The trailer shows Agent 47 getting dressed in a motel room as a group of women assassin’s, dressed as nuns, walking through the parking lot getting ready to kill him. As they near, they drop their habits to reveal torn stockings, vinyl corsets, and giant bazookas. Agent 47 figures out something’s amiss, and spends the rest of the trailer killing them.

“Let’s have none of the ooh-sexy-empowered women talk here,” Sarah Ditum argued in CVG, “these ladies rocked up to be knocked down, and because some videogame developers still have the mentality of a frightened prepubescent when faced with an actual female person, the best way to make them seem threatening was to make them look crazy sexy.”

What is so bizarre about these criticisms is their critical stinginess. The dramatic context of the trailer is about a hyperbolically degraded male character. The contrast with the nuns is to show in extreme exaggeration how un-sexual Agent 47 is, how thoroughly indifferent to base titillation.
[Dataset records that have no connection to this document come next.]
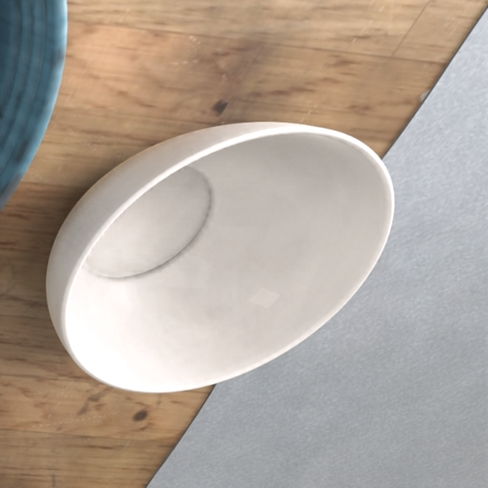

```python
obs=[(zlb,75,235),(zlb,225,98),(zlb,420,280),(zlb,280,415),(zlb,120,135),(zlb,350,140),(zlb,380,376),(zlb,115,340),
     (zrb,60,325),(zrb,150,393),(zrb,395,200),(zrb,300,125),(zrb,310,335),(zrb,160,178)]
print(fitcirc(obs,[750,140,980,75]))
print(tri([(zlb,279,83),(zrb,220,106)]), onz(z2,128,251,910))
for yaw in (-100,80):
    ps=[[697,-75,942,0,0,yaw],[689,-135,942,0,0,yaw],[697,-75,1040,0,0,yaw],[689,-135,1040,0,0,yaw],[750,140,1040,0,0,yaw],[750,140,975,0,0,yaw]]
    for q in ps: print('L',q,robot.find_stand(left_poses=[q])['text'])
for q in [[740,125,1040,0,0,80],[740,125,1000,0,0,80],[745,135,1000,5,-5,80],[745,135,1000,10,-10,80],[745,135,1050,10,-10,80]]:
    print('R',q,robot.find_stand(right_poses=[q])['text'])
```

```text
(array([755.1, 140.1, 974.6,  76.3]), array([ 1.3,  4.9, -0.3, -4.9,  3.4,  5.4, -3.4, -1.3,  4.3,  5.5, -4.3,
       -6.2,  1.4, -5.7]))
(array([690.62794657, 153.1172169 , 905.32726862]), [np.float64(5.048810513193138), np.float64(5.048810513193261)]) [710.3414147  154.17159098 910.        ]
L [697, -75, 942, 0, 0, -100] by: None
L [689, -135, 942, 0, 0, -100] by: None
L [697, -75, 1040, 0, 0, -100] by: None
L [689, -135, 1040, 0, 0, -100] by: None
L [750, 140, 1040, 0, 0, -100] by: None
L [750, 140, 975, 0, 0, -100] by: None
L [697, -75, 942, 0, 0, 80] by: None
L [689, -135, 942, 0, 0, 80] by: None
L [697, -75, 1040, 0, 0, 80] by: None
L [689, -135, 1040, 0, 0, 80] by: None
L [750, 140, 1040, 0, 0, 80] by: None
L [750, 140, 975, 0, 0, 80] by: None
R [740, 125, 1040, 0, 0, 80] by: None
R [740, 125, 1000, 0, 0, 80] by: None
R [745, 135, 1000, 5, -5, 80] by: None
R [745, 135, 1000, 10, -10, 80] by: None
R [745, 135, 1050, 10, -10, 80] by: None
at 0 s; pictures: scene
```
The nuns are all pulled from a narrow and not especially interesting model of feminine symmetry and attractiveness. The point is not to titillate hormonal viewers with low-BMI models with guns, but to embody a sexual ideal in a quickly scannable series of images, that will capture 47’s indifference to, and rejection of, the ideal. To depict an absurd ideal is not to endorse it. As with last year’s even nastier trailer that intercut a sequence of murders with footage of a naked woman showering, the point is to disturb and unsettle, not to arouse and reinforce the priveleged sexualization of women’s bodies.

That’s not a particularly novel approach to characterization. There’s a long and troubled history of male protagonists who demonstrate their seriousness through sexual indifference. But that is a very long way away from sexism, which must always mean the depiction reflects an inherent diminution of a particular sex. 

If you want to criticize the trailer for its lack of social commentary, help yourself. IO’s making a game about a murderer who’s gradually lost touch with even the most basic instincts in human life. They’re not making a game about social justice, they’re making one about human degradation. 47 is the dehumanized one, not you, and not the cartoonish nuns who are self-conscious stereotypes. That people expected them to either be credibly arousing or icons of social commentary says more about the inflexibility of the audience than the game’s creators.